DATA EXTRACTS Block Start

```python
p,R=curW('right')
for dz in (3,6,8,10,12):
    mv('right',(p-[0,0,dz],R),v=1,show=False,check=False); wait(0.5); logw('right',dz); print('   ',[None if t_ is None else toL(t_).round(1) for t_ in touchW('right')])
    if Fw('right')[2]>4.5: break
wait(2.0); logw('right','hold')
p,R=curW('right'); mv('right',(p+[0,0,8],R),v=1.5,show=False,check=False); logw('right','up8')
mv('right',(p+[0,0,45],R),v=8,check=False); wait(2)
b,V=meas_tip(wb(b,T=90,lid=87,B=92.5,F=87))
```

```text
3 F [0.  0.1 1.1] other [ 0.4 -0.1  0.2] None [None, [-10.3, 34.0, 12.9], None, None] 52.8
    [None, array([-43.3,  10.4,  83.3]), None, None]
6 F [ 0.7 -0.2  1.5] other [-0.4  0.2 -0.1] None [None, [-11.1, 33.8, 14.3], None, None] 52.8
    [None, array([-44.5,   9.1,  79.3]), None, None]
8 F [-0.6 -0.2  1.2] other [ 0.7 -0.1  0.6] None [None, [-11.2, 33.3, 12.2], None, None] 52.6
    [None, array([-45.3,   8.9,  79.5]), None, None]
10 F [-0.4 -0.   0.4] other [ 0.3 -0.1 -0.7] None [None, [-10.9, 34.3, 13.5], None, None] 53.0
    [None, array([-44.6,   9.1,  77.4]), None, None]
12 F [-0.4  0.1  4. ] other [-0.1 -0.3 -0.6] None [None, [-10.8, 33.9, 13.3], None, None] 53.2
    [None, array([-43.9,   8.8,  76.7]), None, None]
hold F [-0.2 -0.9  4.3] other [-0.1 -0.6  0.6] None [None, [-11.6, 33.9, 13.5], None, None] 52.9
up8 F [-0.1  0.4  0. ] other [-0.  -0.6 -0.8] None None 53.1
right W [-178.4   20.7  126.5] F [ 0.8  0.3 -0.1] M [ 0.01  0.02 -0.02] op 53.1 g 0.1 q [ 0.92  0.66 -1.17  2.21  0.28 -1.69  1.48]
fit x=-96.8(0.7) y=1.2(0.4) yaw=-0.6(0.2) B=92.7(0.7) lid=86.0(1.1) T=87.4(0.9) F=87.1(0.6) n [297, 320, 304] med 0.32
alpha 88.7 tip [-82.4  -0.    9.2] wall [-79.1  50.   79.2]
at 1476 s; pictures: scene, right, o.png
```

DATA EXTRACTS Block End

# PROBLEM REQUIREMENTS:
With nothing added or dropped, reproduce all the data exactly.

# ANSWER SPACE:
```python
p,R=curW('right')
for dz in (3,6,8,10,12):
    mv('right',(p-[0,0,dz],R),v=1,show=False,check=False); wait(0.5); logw('right',dz); print('   ',[None if t_ is None else toL(t_).round(1) for t_ in touchW('right')])
    if Fw('right')[2]>4.5: break
wait(2.0); logw('right','hold')
p,R=curW('right'); mv('right',(p+[0,0,8],R),v=1.5,show=False,check=False); logw('right','up8')
mv('right',(p+[0,0,45],R),v=8,check=False); wait(2)
b,V=meas_tip(wb(b,T=90,lid=87,B=92.5,F=87))
```

```text
3 F [0.  0.1 1.1] other [ 0.4 -0.1  0.2] None [None, [-10.3, 34.0, 12.9], None, None] 52.8
    [None, array([-43.3,  10.4,  83.3]), None, None]
6 F [ 0.7 -0.2  1.5] other [-0.4  0.2 -0.1] None [None, [-11.1, 33.8, 14.3], None, None] 52.8
    [None, array([-44.5,   9.1,  79.3]), None, None]
8 F [-0.6 -0.2  1.2] other [ 0.7 -0.1  0.6] None [None, [-11.2, 33.3, 12.2], None, None] 52.6
    [None, array([-45.3,   8.9,  79.5]), None, None]
10 F [-0.4 -0.   0.4] other [ 0.3 -0.1 -0.7] None [None, [-10.9, 34.3, 13.5], None, None] 53.0
    [None, array([-44.6,   9.1,  77.4]), None, None]
12 F [-0.4  0.1  4. ] other [-0.1 -0.3 -0.6] None [None, [-10.8, 33.9, 13.3], None, None] 53.2
    [None, array([-43.9,   8.8,  76.7]), None, None]
hold F [-0.2 -0.9  4.3] other [-0.1 -0.6  0.6] None [None, [-11.6, 33.9, 13.5], None, None] 52.9
up8 F [-0.1  0.4  0. ] other [-0.  -0.6 -0.8] None None 53.1
right W [-178.4   20.7  126.5] F [ 0.8  0.3 -0.1] M [ 0.01  0.02 -0.02] op 53.1 g 0.1 q [ 0.92  0.66 -1.17  2.21  0.28 -1.69  1.48]
fit x=-96.8(0.7) y=1.2(0.4) yaw=-0.6(0.2) B=92.7(0.7) lid=86.0(1.1) T=87.4(0.9) F=87.1(0.6) n [297, 320, 304] med 0.32
alpha 88.7 tip [-82.4  -0.    9.2] wall [-79.1  50.   79.2]
at 1476 s; pictures: scene, right, o.png
```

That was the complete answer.